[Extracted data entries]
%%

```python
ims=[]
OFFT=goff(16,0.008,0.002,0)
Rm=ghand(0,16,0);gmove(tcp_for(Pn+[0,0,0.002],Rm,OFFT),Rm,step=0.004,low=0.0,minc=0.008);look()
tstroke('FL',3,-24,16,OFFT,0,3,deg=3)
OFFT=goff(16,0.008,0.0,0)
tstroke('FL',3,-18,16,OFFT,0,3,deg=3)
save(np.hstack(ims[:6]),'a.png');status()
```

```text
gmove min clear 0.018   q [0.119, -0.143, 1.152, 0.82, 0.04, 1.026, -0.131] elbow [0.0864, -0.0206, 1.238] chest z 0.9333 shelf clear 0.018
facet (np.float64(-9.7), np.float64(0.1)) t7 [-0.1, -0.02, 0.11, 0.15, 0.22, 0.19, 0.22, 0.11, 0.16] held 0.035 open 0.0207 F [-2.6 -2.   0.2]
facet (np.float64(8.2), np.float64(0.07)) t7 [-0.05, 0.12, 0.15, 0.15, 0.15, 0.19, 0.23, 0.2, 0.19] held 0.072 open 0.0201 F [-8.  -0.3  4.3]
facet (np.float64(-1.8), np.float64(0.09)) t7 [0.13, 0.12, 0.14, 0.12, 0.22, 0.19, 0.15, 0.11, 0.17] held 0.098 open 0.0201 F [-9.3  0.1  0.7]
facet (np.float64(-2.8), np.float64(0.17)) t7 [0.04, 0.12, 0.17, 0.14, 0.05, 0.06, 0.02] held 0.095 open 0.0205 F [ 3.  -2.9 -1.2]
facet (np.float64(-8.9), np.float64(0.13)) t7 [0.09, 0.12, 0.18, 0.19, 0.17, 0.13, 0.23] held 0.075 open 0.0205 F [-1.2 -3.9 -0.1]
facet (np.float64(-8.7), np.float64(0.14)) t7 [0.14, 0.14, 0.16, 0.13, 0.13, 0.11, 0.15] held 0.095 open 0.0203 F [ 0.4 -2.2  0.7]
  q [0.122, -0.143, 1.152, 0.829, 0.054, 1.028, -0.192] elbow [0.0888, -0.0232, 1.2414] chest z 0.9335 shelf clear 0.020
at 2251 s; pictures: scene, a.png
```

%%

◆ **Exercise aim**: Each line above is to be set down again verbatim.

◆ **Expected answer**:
```python
ims=[]
OFFT=goff(16,0.008,0.002,0)
Rm=ghand(0,16,0);gmove(tcp_for(Pn+[0,0,0.002],Rm,OFFT),Rm,step=0.004,low=0.0,minc=0.008);look()
tstroke('FL',3,-24,16,OFFT,0,3,deg=3)
OFFT=goff(16,0.008,0.0,0)
tstroke('FL',3,-18,16,OFFT,0,3,deg=3)
save(np.hstack(ims[:6]),'a.png');status()
```

```text
gmove min clear 0.018   q [0.119, -0.143, 1.152, 0.82, 0.04, 1.026, -0.131] elbow [0.0864, -0.0206, 1.238] chest z 0.9333 shelf clear 0.018
facet (np.float64(-9.7), np.float64(0.1)) t7 [-0.1, -0.02, 0.11, 0.15, 0.22, 0.19, 0.22, 0.11, 0.16] held 0.035 open 0.0207 F [-2.6 -2.   0.2]
facet (np.float64(8.2), np.float64(0.07)) t7 [-0.05, 0.12, 0.15, 0.15, 0.15, 0.19, 0.23, 0.2, 0.19] held 0.072 open 0.0201 F [-8.  -0.3  4.3]
facet (np.float64(-1.8), np.float64(0.09)) t7 [0.13, 0.12, 0.14, 0.12, 0.22, 0.19, 0.15, 0.11, 0.17] held 0.098 open 0.0201 F [-9.3  0.1  0.7]
facet (np.float64(-2.8), np.float64(0.17)) t7 [0.04, 0.12, 0.17, 0.14, 0.05, 0.06, 0.02] held 0.095 open 0.0205 F [ 3.  -2.9 -1.2]
facet (np.float64(-8.9), np.float64(0.13)) t7 [0.09, 0.12, 0.18, 0.19, 0.17, 0.13, 0.23] held 0.075 open 0.0205 F [-1.2 -3.9 -0.1]
facet (np.float64(-8.7), np.float64(0.14)) t7 [0.14, 0.14, 0.16, 0.13, 0.13, 0.11, 0.15] held 0.095 open 0.0203 F [ 0.4 -2.2  0.7]
  q [0.122, -0.143, 1.152, 0.829, 0.054, 1.028, -0.192] elbow [0.0888, -0.0232, 1.2414] chest z 0.9335 shelf clear 0.020
at 2251 s; pictures: scene, a.png
```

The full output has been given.